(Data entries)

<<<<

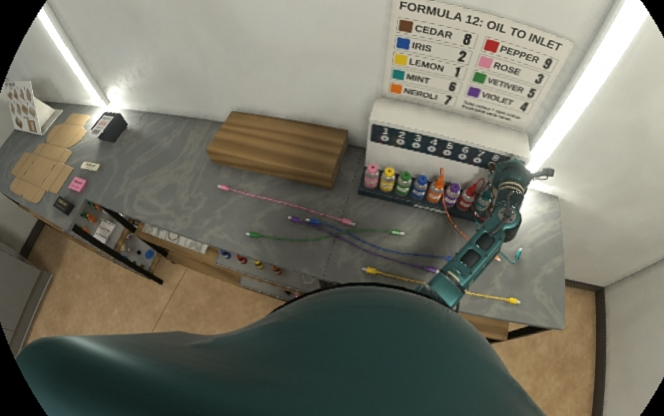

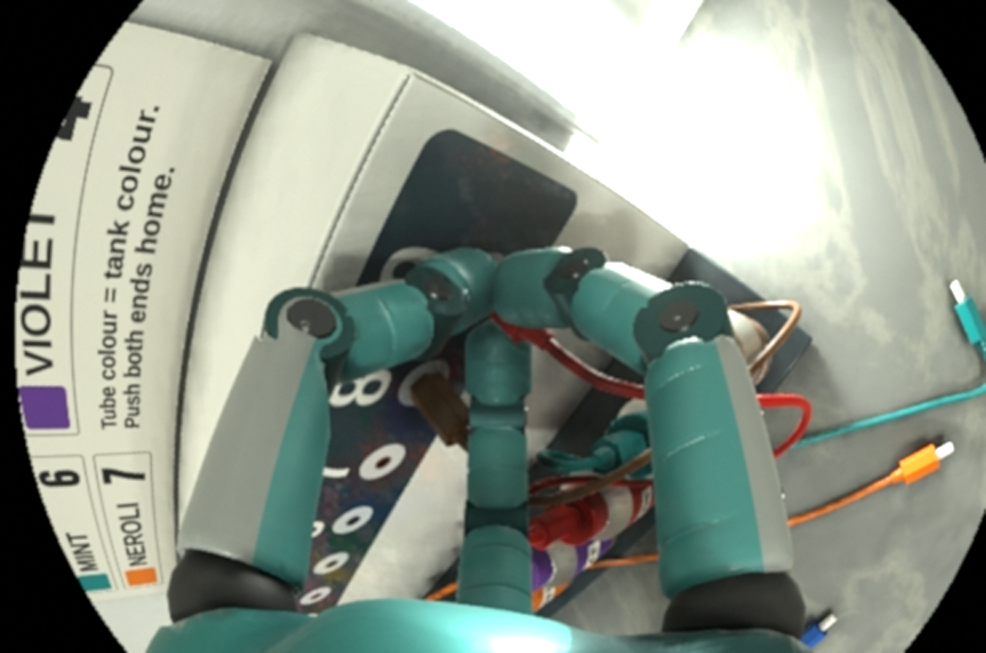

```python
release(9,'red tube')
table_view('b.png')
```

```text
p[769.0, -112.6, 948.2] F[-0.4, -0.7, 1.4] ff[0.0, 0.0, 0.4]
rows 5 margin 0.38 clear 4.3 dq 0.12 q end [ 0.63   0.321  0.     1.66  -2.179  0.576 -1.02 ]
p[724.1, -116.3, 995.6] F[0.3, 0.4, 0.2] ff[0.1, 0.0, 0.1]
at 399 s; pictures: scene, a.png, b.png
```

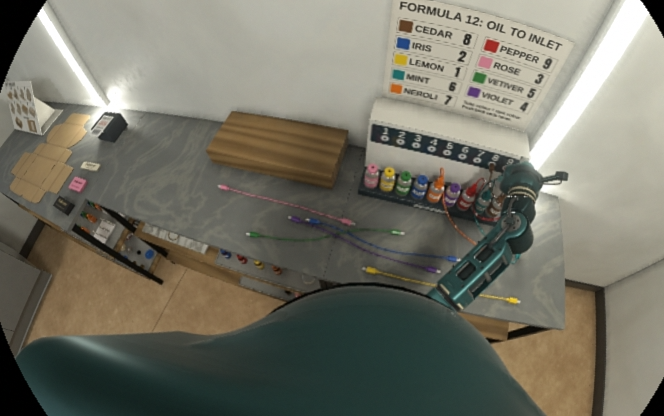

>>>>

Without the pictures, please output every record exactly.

```python
release(9,'red tube')
table_view('b.png')
```

```text
p[769.0, -112.6, 948.2] F[-0.4, -0.7, 1.4] ff[0.0, 0.0, 0.4]
rows 5 margin 0.38 clear 4.3 dq 0.12 q end [ 0.63   0.321  0.     1.66  -2.179  0.576 -1.02 ]
p[724.1, -116.3, 995.6] F[0.3, 0.4, 0.2] ff[0.1, 0.0, 0.1]
at 399 s; pictures: scene, a.png, b.png
```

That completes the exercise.